Krishnamurti: Você se lembra do que eu disse outro dia? Você quer saber como se livrar da memória. Ou seja, você quer encontrar um método, um sistema. Mas o sistema, o método só lhe dá mais experiência, ele só cultiva a memória, não é? Quando eu sei como fazer uma coisa, isso se torna um hábito. Se eu sei ler e escrever, o “como” passa a fazer parte da minha memória e com essa memória eu escrevo e reconheço cada palavra, cada sílaba.

Quando eu disse outro dia era sobre algo totalmente diferente. Eu disse que a vida é um processo de experiência e memória. O próprio viver é experiência, e a experiência cria tradição, memória. E com essa tradição, memória e hábito nós vivemos. Portanto, nunca há nada de novo. Não é possível viver com uma experiência que não corrompa, que não se torne apenas uma memória através da qual se olha para a vida? Discutimos isso com muito cuidado, mas é preciso entrar detalhadamente em muitos pontos de vista diferentes para entender todo o significado disso.

Interrogante: A história prova a existência de Deus?

Krishnamurti: É uma questão de prova?
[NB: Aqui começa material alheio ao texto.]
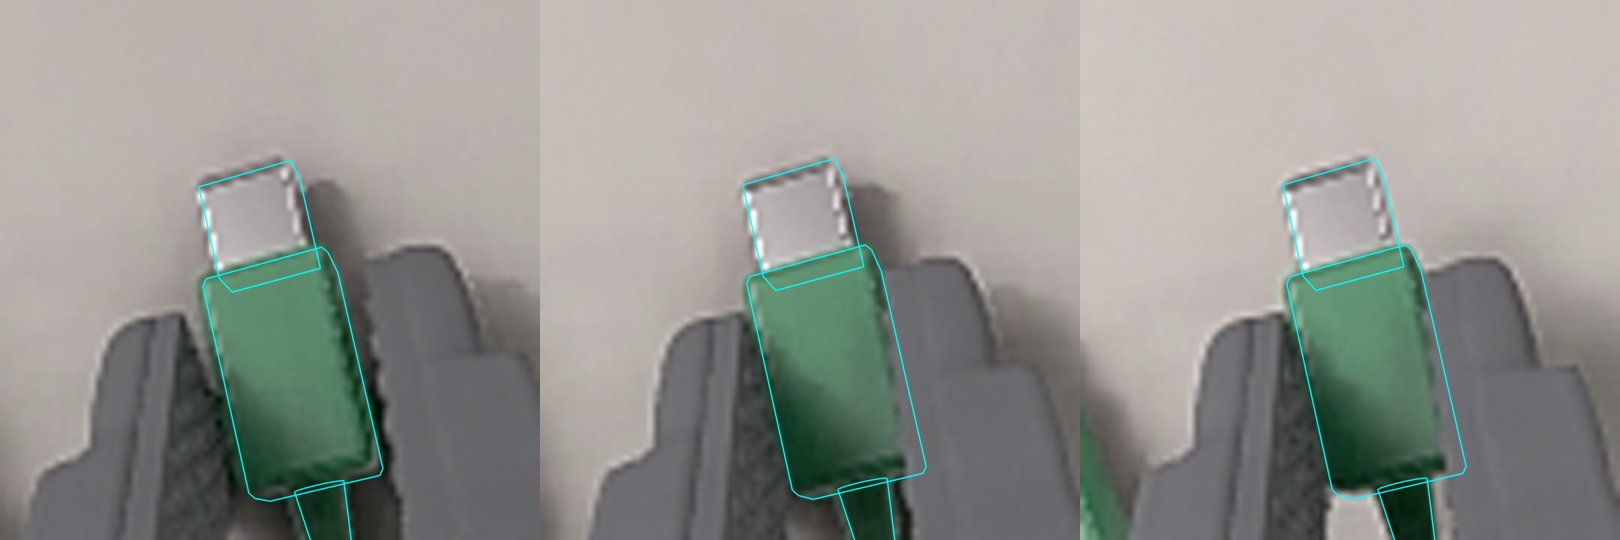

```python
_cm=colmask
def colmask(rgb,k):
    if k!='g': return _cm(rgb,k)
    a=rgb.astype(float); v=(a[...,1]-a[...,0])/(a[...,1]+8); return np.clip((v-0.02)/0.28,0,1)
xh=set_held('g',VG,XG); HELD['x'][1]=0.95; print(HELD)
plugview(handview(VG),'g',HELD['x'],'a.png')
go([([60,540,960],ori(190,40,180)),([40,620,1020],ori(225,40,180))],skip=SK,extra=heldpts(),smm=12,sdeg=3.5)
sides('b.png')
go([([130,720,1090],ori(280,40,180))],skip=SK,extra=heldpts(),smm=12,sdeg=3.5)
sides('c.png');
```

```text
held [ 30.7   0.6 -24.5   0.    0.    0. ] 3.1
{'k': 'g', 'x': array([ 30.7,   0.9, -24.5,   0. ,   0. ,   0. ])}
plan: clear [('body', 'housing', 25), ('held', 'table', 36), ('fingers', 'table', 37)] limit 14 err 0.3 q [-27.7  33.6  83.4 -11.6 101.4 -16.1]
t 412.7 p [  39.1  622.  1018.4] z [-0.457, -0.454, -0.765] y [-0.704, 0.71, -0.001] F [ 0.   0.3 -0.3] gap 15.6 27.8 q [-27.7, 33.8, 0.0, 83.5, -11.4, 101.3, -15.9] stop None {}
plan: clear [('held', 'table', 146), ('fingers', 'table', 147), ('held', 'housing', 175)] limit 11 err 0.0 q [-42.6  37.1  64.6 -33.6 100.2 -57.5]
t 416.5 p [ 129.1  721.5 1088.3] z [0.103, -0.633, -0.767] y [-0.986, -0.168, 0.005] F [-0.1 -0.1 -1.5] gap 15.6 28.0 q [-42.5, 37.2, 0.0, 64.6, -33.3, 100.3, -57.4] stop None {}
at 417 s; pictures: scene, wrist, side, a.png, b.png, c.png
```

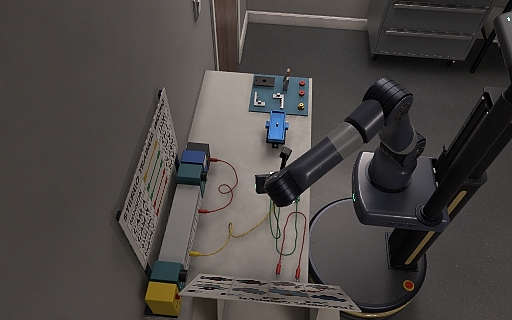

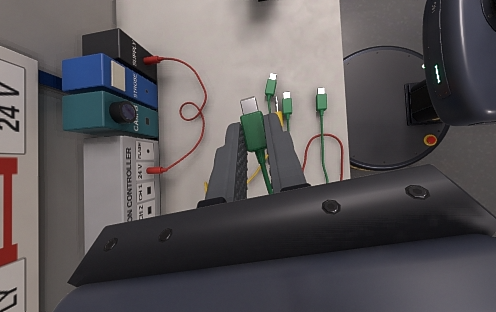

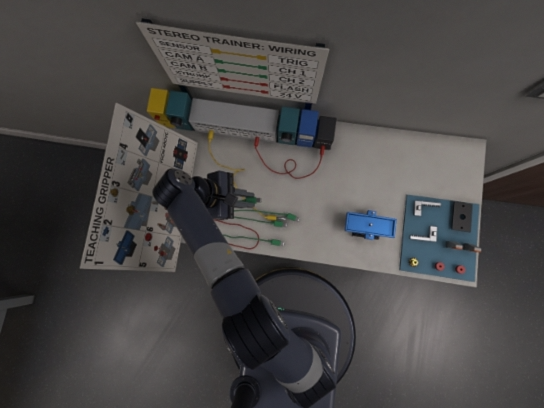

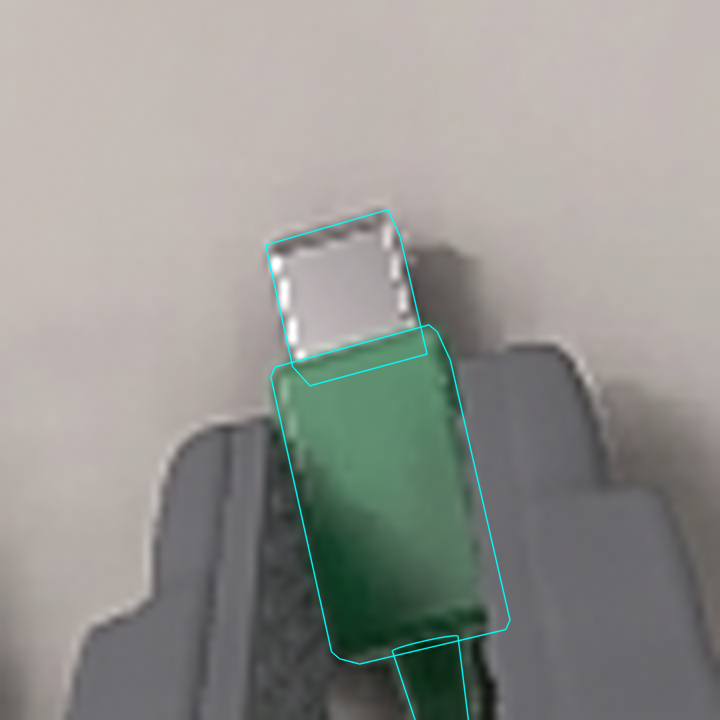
A história pode ou não provar que Deus existe ou não. Milhões dizem que Deus existe, e milhões dizem igualmente de forma enfática que Deus não existe. Cada lado cita autoridades, história, prova científica.

A mente é assustada, ela quer algo em que possa confiar, algo em que possa depender. A mente quer algo permanente ao qual possa se agarrar. Com esse desejo de permanência, ela procura autoridade de forma negativa ou positiva. Quando procura autoridade naqueles que dizem que não há Deus, ela repete e diz: “Não há Deus”. A mente está perfeitamente satisfeita com essa crença. E há aqueles que, buscando permanência, dizem que Deus existe. Portanto, a mente se agarra a isso e procura provar através da história, dos livros, através das experiências de outras pessoas que Deus existe, mas isso não é a realidade, isso não é Deus.

A mente deve estar livre, desde o início, para descobrir o que é Deus. E a mente não é livre quando procura segurança, quando procura permanência, quando está presa pelo medo.